Of course, but obviously I didn’t mean to mean “exact same” in the absolute literal sense of the word!
Well, then maybe say what you
actually mean. If you meant "essentially the same", then don't say "the exact same".
The processors are still identical by 99.999% in terms of design and core functionality and that counts as being same in my book.
No, I wouldn't say five 9's. The mitigations can't have been metal-level fixes, so probably not more than three 9's. You might try to downplay this, as well, but 2 orders of magnitude
is kind of a big deal. The point is, if they changed it at the RTL level, then there could well be other changes in there that might address various power efficiency or scaling issues.
As for the genuine process shifts or iterations, yes it does involve a redesign of the cpu with new libraries, which is a serious undertaking, but a redesign of largely the same thing nonetheless and, sans the frequency or efficiency bump, practically the same product to the end user.
Eh, if you're willing to go that far, then it's not really a stretch to say that Broadwell vs. Skylake are "practically the same product to the end user".

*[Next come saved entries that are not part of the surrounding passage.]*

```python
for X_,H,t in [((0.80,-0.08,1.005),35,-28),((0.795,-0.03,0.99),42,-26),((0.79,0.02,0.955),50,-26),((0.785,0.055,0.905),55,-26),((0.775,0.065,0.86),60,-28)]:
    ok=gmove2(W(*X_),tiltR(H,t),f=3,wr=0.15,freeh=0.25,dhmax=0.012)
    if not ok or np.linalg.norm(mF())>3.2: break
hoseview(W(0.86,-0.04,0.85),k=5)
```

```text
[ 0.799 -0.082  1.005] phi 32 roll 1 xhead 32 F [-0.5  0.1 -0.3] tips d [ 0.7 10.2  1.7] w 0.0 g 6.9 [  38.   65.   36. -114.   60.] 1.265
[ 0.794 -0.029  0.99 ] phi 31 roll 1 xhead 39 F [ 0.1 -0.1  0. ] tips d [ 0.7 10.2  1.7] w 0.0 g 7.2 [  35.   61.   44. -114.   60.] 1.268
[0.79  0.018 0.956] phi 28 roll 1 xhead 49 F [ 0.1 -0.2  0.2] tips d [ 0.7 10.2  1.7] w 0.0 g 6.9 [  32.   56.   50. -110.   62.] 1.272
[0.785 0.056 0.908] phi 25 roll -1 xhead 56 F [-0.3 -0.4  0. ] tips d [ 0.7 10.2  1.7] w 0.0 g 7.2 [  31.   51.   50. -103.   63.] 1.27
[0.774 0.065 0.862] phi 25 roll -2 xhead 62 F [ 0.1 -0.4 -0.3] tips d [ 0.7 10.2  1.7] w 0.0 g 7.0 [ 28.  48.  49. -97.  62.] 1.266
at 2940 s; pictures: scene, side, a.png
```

I hope that with Comet lake, Intel tweaks and improves things a little and reduces the maximum core to core latency.
Maybe they'll even drop the ring bus, in favor of something else. Anyway, I don't
need 10 cores, and I don't really see why Intel is intent on having that battle with AMD.
As for RAM becoming a bottleneck, I think it will be alright as long as frequency is high enough - a 3466MHzC16 kit and up should be fine.
When Intel first introduced quad-channel memory, their Sandybridge E CPUs maxed out at 8 cores. Sure, memory has gotten faster, but so have the cores. And there's also an iGPU that wants its share of the bandwidth - which Sandybridge E didn't have. Or, if not that, then (pretty soon) a PCIe 4.0-connected dGPU.
Consider this:
https://ark.intel.com/content/www/us/en/ark/compare.html?productIds=186605,64582
To feed the 8-core Xeon E5-2687W (3.1 GHz base; 3.8 GHz turbo), Intel provided 51.2 GB/s of memory bandwidth.
To feed the 8-core i9-9900K (iGPU + 3.6 GHz base, 5.0 GHz turbo), Intel provided 41.6 GB/s of memory bandwidth.
Granted, the E5-2687W has more PCIe lanes to feed that collectively add up to even more than the i9's GPU could probably consume. However, if you compare base GB/s per core GHz, the Sandybridge Xeon gets 2.06 bytes per core clock vs. the Coffee Lake-R i9's 1.44 bytes per core clock. So, just looking at the cores, the i9 is already at a significant deficit.
The extent to which this matters will depend entirely on workload. For computing digits of Pi, it won't matter a bit. Yet, hosting a large, in-memory database was probably already memory-bound with even fewer cores.